For the record I do not believe that over sharing exists. I love details, and it matters not if they are gross, sad, funny, embarrassing or any other adjective, the more details the happier I am. This is why I am going to tell you a story about my vulva. See, there was a time when I treated my body with kindness. I shaved my legs every day, and shaved them all the way to the top. Not the “to the knees if I’m in a good mood” shave that I do now. I had my hair colored on a semi regular basis. I rubbed my skin with sweet thick peach lotion, and I bathed in sesame oil. Most importantly my pubic hair was trimmed and maintained at all times. That is until I had to have a cyst removed.
The cyst was not a big deal and required just a little procedure at the doctor’s office. The healing, however, took about a month and in that time my “garden” became a little overgrown. While walking the aisles at Wal-Mart I decided that this would be an excellent time to try a little at home waxing. So I placed my supplies in the buggy and be-bopped my way to the check-out line. I was proud of myself, this was a genius idea, I would not need to garden for some time. I was patting myself on the back the entire drive home. After I fed the kids some dinner I closed my bedroom door and got down to business.
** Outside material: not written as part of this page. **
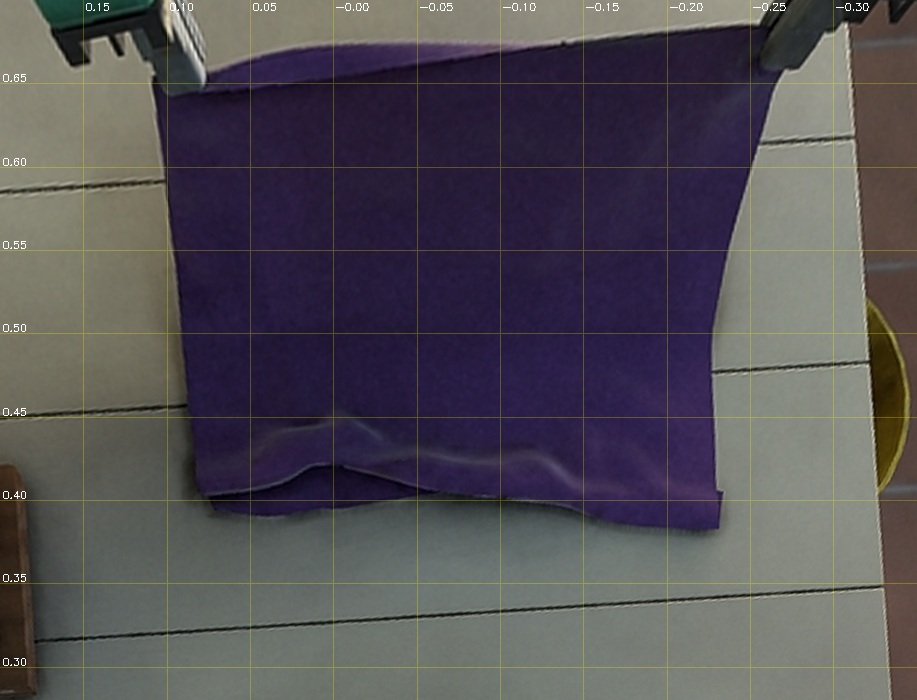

Something you may need to know about me is I do not follow instructions well, at all. You can look at my report cards and see year after year of teacher remarks. “Heather has a difficult time concentrating.” “Heather does not apply herself.” “Heather does not follow directions.” While, I see myself as more of a free spirit my teachers may have seen me as an idiot. If they read this blog post they will know they were right. I dumped the wax and the applicator onto the bed and was soon liberally applying the wax to my nether region. Pleased with the full coverage I grabbed one of the strips and applied it to my nether region. I vigorously rubbed the strip to warm the wax and started to pull. HOLY MOTHER OF GOD, I cannot express to you the pain. It was like the world’s largest band aid being ripped from the world’s largest knee. I stopped and took a deep breathe. I tried again. I could not do it; I did not have the inner strength to just rip the strip off. This was a two person job and I was beginning to panic. By the time I removed the strip only one hair was gone. One hair! Not two or three, but one sad lonely little hair. To fully grasp what I had done to myself I want you to grab a child’s Barbie doll take it outside and then catch its head on fire. The matted burnt hair will basically resemble my vulva on that fateful night. I quickly grabbed the directions and looked for an emergency exit. There was no emergency exit, but there was a vile of tee tree oil that said “for excess wax removal.” To remove the amount of wax I had applied I would need a forest of tea trees. I opened the vile and silently prayed that this oil was blessed like the oil in the Hanukkah story. I stood up to walk to the bathroom and I quickly realized that I had glued my vulva to my left inner thigh. This left me with a slight gait that was reminiscent of John Wayne after he had been out on his horse for an extended period of time. This was my hell and when in hell you should always start making phone calls.
“Trey, I have glued my vagina to my leg.”
“You’re an idiot.”
“Mom, I have glued my vagina to my leg.”
“Why would I have any idea on how to help this?”
“Amy, I have glued my vagina to my leg.”
Uncontrollable giggling followed by, “Can I tell Terry?”
“Angela, I have glued my vagina to my leg.”
“What I think you need to do…”
Finally, someone had a plan. By this time I had already made my way to the bathroom to soak in a hot bath, and Angela agreed that this was a good plan. I leaned the phone against my right shoulder and casually talked about what was happening on Dateline. I attempted to shave the waxy mess off and finally felt a pop. I was free from myself. A pack of razors, a hell of a rash, and two hours later I was free. I dried myself off and walked back to my bedroom gabbing with Angela for a little longer. As we said our goodbyes I realized that I had glued myself to the cordless phone. The next day I raced into work, with some chafing, and announced, “No one work wait until you hear what I did last night!” I really wish there was a moral to this story, but if there was I guess it would be that some jobs require two people and never be afraid to ask for help.